Alizarin red staining and quantification

After 21 days of culture in the different sera, osteogenic differentiation was evaluated by Alizarin Red staining to visualize calcium-rich deposits produced by the cells. The samples were washed twice in PBS, fixed with 4% paraformaldehyde (PFA) in PBS for 30 min at 4°C, and stained with Alizarin Red solution (2%, pH 4.2; Sigma Aldrich, Milan, Italy) for 20 min at room temperature. Stained cells were extensively washed with deionized water to remove any nonspecific precipitation. Micrographs were taken with a microscope Eclipse TE2000-S (Nikon, Firenze, Italy) and a Nikon camera (Nikon, Firenze, Italy).

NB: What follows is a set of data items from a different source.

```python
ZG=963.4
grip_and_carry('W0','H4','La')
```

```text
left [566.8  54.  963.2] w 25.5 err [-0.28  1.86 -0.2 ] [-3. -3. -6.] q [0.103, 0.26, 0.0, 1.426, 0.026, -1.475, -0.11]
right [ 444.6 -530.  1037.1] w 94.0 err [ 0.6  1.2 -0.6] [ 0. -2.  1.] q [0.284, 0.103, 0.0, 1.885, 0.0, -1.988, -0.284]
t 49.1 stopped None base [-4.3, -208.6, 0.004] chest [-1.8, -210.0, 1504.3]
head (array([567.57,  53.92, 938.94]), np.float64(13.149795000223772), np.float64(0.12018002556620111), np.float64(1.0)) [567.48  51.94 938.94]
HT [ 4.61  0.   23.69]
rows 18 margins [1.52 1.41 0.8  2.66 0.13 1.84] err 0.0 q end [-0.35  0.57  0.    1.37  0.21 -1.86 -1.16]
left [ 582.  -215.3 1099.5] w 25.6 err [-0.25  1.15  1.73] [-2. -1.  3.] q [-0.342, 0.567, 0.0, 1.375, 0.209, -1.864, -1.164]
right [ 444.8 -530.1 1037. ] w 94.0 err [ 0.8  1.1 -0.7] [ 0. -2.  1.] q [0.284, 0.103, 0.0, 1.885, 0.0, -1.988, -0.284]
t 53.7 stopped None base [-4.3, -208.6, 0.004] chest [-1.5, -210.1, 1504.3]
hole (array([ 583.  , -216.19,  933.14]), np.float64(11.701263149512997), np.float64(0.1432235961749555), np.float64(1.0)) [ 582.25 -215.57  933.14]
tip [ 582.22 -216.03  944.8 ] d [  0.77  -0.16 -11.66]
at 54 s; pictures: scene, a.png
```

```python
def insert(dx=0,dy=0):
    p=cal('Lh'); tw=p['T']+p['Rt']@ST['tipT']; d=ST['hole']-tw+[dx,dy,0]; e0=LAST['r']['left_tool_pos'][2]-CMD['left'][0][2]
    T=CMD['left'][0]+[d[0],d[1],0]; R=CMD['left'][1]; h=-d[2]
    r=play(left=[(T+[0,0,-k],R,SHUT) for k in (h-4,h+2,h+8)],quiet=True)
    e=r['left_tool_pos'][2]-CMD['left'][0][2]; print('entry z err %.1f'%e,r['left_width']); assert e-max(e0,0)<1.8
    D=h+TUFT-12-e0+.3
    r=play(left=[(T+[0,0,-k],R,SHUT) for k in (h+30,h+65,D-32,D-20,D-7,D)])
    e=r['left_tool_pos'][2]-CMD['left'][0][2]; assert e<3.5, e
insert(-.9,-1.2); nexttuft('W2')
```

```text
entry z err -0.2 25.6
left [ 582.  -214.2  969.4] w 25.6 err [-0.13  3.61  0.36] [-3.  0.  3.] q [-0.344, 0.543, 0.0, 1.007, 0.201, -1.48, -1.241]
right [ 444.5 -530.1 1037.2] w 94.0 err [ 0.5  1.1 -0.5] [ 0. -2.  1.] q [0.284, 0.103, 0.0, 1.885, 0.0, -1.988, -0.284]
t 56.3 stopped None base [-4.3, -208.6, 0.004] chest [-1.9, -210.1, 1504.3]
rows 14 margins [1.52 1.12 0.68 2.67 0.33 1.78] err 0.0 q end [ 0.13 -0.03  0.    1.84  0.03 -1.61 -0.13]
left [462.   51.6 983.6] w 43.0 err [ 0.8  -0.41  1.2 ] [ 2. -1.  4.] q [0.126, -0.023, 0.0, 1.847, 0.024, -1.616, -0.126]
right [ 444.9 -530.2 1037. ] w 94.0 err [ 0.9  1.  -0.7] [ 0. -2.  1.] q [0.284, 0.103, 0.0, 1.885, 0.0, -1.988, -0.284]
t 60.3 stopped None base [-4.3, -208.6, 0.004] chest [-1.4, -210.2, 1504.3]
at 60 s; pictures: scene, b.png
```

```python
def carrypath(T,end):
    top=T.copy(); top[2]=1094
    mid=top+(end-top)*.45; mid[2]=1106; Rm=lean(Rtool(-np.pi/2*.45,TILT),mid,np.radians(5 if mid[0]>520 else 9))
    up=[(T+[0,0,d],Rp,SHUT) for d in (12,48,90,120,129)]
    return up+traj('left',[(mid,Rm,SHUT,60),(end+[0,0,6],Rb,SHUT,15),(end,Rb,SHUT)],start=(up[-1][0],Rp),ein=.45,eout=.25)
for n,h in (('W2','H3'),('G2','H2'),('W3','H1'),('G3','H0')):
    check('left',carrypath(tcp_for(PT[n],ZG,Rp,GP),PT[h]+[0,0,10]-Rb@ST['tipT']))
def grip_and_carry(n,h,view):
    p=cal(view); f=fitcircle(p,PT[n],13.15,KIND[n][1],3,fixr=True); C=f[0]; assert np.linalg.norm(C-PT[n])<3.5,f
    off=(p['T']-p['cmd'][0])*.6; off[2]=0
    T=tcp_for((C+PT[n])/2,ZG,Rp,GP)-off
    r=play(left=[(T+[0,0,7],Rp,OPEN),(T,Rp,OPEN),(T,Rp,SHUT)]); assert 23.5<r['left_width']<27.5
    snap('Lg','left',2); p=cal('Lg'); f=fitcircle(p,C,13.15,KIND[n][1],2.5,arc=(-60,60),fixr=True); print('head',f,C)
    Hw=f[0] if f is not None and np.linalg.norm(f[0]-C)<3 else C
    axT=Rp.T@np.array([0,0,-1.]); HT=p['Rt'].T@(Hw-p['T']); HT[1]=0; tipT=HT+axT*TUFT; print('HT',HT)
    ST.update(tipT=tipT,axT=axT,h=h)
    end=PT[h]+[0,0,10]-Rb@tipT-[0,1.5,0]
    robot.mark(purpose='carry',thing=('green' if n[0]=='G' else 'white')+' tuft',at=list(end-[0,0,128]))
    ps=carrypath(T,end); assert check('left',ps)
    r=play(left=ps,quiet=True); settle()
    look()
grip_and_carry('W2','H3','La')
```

For the quantification of Alizarin Red S staining, 4 ml 10% (vol/vol) acetic acid was added to each well and the plate was incubated at room temperature for 30 min under gentle agitation. The monolayer was scraped off the plate and transferred to a 1.5 ml microcentrifuge tube after adding 1 ml of 10% (vol/vol) acetic acid. After vortexing for 30 s, the slurry was overlaid with 1.25 ml mineral oil (Sigma-Aldrich, St. Louis, MO), heated to 85°C for 10 min, and transferred to ice for 5 min. The slurry was then centrifuged at 20,000 g for 15 min, and 500 μl of the supernatant then removed to a new 1.5 ml microcentrifuge tube. 200 μl of 10% (vol/vol) ammonium hydroxide was added to neutralize the acid. Absorbance of aliquots (150 μl) of the supernatant was measured in triplicate at 405 nm in a 96-well format.